Faced with these scientific and technical challenges, researchers are mobilizing to explore these passive solutions for improving nets by working on their efficiency, aerodynamics or even the nature of the material making up the net and its affinity with water. The "passive" aspect means that no external energy input (electrical or fossil fuel) is required, unlike other methods of harvesting fresh water, which are often highly energy-intensive, such as certain seawater desalination methods.

Improve cloud nets by adapting fiber geometry

Our recent research has resulted in kirigami mist nets, designed by simply cutting and folding plastic sheets. This type of net is inexpensive, has a simple geometry and outperforms most existing nets.

The origin of this efficiency lies in the geometry of the fiber used. While most fog nets use cylindrical fibers, we use flat fibers.

A drop placed on a surface will take on a shape that balances the internal and external pressures of the drop, as well as the excess (Laplace) pressure coming from the curvature of the drop’s liquid interface.

As the cylindrical fiber has a curvature, a drop will not be able to spread out, as to compensate for the curvature of the fiber, it will have to keep the shape of a pearl. Thanks to the flat geometry of the fibers used in our nets, mist drops spread out completely, rapidly forming a fine, highly stable liquid film over the entire surface of the net, which favors water collection.

Our tests showed that, under equivalent experimental conditions, our Kirigami fog net collected eight liters per square meter in one hour, while the commonly used fiber harp and rashel mesh nets collected only three and two liters per square meter respectively.

Compared with one of the best fog nets on the market (the Aqualonis FogCollector 3D-2013 ), our Kirigami net has a comparable stationary efficiency, but performs much better dynamically, i.e. when fog is of short duration or low intensity.
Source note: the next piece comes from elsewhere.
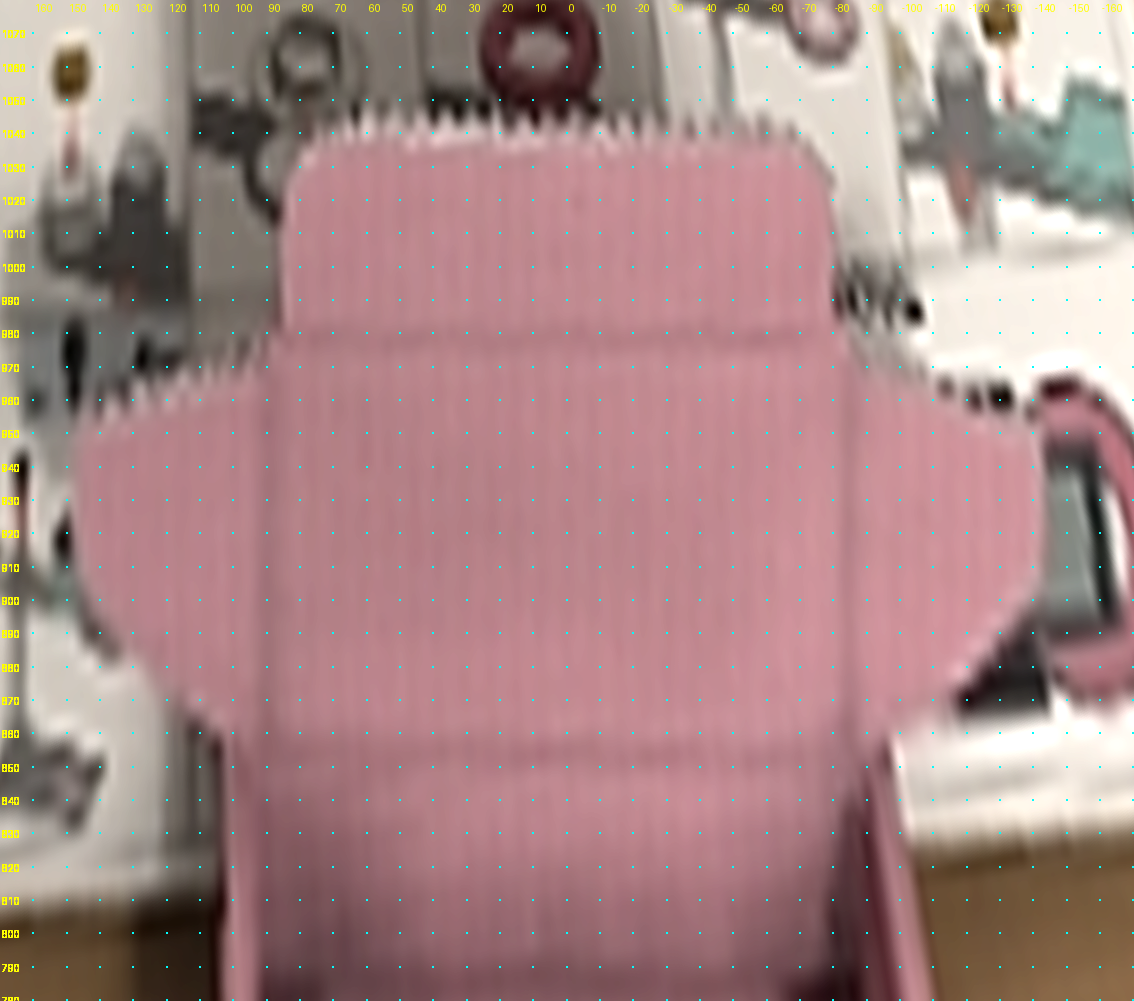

An approach designed to be easy to scale under frugal conditions

The simplicity and scalability of kirigami make it a promising candidate for low-cost field applications (after all, it’s just a sheet of plastic with cut-outs). We are currently testing large-scale prototypes in collaboration with the Moroccan NGO Dar Si Hmad, which owns the world’s largest field of fog nets, and initial results are very encouraging.

In addition to this new manufacturing method, we have also developed a precise, well-controlled laboratory test method for quantifying the effectiveness of our Kirigami fog net and comparing it with other nets under the same conditions.

Measuring the effectiveness of a fog net is often subjective and not yet standardized.

Our test rig consists of a wind tunnel producing a laminar air flow into which a mist is generated and sent using piezoelectric transducers. Fillet samples, placed in the flow on ultra-precise scales, enable us to measure collection efficiency in real time. This enables us to distinguish dynamically between the different contributions to efficiency.

Creatively constrained research to meet societal challenges

To guarantee the accessibility and scalability of the solutions we developed, we worked under constraints: in the context of "frugal science" (science that aims to design scalable and creative solutions while taking into account the cost/performance ratio) within a "fab lab" environment (a digital manufacturing laboratory).

By fostering interdisciplinary collaboration and prototyping, fab labs play a key role in creating innovations to meet global challenges, in line with the United Nations’ Sustainable Development Goals.

Denis Terwagne , Physicist and interdisciplinary experimenter, Professor, Université Libre de Bruxelles (ULB ) This article is republished from The Conversation under a Creative Commons License.